Sunday, January 17, 2010

My Whole Heart

You know when you need a good cry? Like a really good one...like you just think that it's impossible to feel better again until you let it all out. That's the way I feel at this moment. I try and peg my emotions on the fact that it's nearing the lovely time of the month and that might be but this feels just so real. And I hate it. It's so overwhelming and so exhausting...and I don't want to feel like this I just don't know how to shake it. And I know that in a couple days or even possibly by tomorrow everything will be fine again it's just that right now it's dragging me down. I texted a friend of mine today and said "I know that I'm in Australia and that everything is supposed to be awesome and all but this sucks at the moment and I need someone to be able to talk to." And man do I ever feel like that. I'm on a freaken amazing trip right now and I hate it. I want to be home around people that I love. I know as soon as we are travelling again it'll be fine and I'll be happy to be here again but right now I feel like I'd rather be in Canada in the minus whatever degrees than be here.

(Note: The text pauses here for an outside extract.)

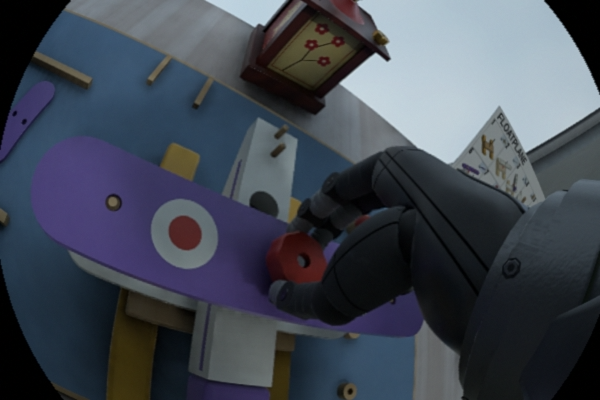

Okay I'm done throwing myself a pity party. I just needed to get that off my chest because it's just how it goes at the moment. I think that, well at the moment I am getting a signal from my room because we have changed rooms. So as long as I keep on getting this signal you can count on many more blog posts. Which is awesome because this is like the best therapy I could get. Even after writing all that down, even though it's depressing, I feel a lot better. Well I still feel like having a cry but not quite as bad.

Please go to youtube (if it wasn't blocked I would totally have put it on here) and listen to this song. It's called White Blank Page by Mumford and Sons and I'm in love. Really with anything and everything by this band. They continue to blow my mind.

Can you lie next to her and give her your heart, your heart?
As well as your body, and can you lie next to her and confess your love, your love?
As well as your folly and can you kneel before the king and say ‘I’m clean’, ‘I’m Clean’?
But tell me now where was my fault, in loving you with my whole heart?
But tell me now where was my fault, in loving you with my whole heart?
Her white blank page & a swelling rage, rage
You did not think when you sent me to the brink, the brink
You desired my attention but denied my affections, affections
But tell me now where was my fault, in loving you with my whole heart.
But tell me now where was my fault, in loving you with my whole heart
Lead my to the truth and I will follow you with my whole life
Lead my to the truth and I will follow you with my whole life

1 comment:

Dariane said...

Well I am unable to comment on the blog above this one. So I will just comment here.

I MISS YOU SO MUCH and want to talk soon!
Text me and let me know when you have time.
I never knew you were on Twitter too. Oh dear.
Well let me know when I can call.
I love you
XOXO
Dariane

PS I recieved your package in the mail just now. I LOVE IT! Thanks so much. I was so excited to open it.